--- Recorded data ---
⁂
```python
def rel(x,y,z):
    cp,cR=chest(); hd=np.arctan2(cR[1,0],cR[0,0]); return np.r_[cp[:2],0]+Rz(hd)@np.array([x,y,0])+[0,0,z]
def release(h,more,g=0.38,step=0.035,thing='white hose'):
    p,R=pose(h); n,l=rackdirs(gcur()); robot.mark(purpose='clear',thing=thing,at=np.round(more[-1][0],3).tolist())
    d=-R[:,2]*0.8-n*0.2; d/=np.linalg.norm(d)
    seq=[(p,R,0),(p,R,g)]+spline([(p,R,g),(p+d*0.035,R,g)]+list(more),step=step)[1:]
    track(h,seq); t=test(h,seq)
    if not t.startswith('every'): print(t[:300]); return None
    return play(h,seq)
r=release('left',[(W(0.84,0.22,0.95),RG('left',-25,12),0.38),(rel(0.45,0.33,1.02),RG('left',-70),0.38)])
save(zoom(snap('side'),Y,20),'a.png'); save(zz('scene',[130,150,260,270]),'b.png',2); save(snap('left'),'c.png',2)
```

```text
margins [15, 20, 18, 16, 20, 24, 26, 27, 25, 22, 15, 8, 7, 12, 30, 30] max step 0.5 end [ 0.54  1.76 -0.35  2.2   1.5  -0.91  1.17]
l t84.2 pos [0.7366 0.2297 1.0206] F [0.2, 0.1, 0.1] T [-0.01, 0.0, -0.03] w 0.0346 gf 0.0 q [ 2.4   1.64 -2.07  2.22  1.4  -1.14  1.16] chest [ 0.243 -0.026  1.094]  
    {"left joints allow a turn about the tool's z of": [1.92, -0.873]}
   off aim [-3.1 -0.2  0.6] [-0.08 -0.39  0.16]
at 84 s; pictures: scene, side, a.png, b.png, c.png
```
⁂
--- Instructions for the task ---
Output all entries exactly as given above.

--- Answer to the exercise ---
```python
def rel(x,y,z):
    cp,cR=chest(); hd=np.arctan2(cR[1,0],cR[0,0]); return np.r_[cp[:2],0]+Rz(hd)@np.array([x,y,0])+[0,0,z]
def release(h,more,g=0.38,step=0.035,thing='white hose'):
    p,R=pose(h); n,l=rackdirs(gcur()); robot.mark(purpose='clear',thing=thing,at=np.round(more[-1][0],3).tolist())
    d=-R[:,2]*0.8-n*0.2; d/=np.linalg.norm(d)
    seq=[(p,R,0),(p,R,g)]+spline([(p,R,g),(p+d*0.035,R,g)]+list(more),step=step)[1:]
    track(h,seq); t=test(h,seq)
    if not t.startswith('every'): print(t[:300]); return None
    return play(h,seq)
r=release('left',[(W(0.84,0.22,0.95),RG('left',-25,12),0.38),(rel(0.45,0.33,1.02),RG('left',-70),0.38)])
save(zoom(snap('side'),Y,20),'a.png'); save(zz('scene',[130,150,260,270]),'b.png',2); save(snap('left'),'c.png',2)
```

```text
margins [15, 20, 18, 16, 20, 24, 26, 27, 25, 22, 15, 8, 7, 12, 30, 30] max step 0.5 end [ 0.54  1.76 -0.35  2.2   1.5  -0.91  1.17]
l t84.2 pos [0.7366 0.2297 1.0206] F [0.2, 0.1, 0.1] T [-0.01, 0.0, -0.03] w 0.0346 gf 0.0 q [ 2.4   1.64 -2.07  2.22  1.4  -1.14  1.16] chest [ 0.243 -0.026  1.094]  
    {"left joints allow a turn about the tool's z of": [1.92, -0.873]}
   off aim [-3.1 -0.2  0.6] [-0.08 -0.39  0.16]
at 84 s; pictures: scene, side, a.png, b.png, c.png
```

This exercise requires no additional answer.